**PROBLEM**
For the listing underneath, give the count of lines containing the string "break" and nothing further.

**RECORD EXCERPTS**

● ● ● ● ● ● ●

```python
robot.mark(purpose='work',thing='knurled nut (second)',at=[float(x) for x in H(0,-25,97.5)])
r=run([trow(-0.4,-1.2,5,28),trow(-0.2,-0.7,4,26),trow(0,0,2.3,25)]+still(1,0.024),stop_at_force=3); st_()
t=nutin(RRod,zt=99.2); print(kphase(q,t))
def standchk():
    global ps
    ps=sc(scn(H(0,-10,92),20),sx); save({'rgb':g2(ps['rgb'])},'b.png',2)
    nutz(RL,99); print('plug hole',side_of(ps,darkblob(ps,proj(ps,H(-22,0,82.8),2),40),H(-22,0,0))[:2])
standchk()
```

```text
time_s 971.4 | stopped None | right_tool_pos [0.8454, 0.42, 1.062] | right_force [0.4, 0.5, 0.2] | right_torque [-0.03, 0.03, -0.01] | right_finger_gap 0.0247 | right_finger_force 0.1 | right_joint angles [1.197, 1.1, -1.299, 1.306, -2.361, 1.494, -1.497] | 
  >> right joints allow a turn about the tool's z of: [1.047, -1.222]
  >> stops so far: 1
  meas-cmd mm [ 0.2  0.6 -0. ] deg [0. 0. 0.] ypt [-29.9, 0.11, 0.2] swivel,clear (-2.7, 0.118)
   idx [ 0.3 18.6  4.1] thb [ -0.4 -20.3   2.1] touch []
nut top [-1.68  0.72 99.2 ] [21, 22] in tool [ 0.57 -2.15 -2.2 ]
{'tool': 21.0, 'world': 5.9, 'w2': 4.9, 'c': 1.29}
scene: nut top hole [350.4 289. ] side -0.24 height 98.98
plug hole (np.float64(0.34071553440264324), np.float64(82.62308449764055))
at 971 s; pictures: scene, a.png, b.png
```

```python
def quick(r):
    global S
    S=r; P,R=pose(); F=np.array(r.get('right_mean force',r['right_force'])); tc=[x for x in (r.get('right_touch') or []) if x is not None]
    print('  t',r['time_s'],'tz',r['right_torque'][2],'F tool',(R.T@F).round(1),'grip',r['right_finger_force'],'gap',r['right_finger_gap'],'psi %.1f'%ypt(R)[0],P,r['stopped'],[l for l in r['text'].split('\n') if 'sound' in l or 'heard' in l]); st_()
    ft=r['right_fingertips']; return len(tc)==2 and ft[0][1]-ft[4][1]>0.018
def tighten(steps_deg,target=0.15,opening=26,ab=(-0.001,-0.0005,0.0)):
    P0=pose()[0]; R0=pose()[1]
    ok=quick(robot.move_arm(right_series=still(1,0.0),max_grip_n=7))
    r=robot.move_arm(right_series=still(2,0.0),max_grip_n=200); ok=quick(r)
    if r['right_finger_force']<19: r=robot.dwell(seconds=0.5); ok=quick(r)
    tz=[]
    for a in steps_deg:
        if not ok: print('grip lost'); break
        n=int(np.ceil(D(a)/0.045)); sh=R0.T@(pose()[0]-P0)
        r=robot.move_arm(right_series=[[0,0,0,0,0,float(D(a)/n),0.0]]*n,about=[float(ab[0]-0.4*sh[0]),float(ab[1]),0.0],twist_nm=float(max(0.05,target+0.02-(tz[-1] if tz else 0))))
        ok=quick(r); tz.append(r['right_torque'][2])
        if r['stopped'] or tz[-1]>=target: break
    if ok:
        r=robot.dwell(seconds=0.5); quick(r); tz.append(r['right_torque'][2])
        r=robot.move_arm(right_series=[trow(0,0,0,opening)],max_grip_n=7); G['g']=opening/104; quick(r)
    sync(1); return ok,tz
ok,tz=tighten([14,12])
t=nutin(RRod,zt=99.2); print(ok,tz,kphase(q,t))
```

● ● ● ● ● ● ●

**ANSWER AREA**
2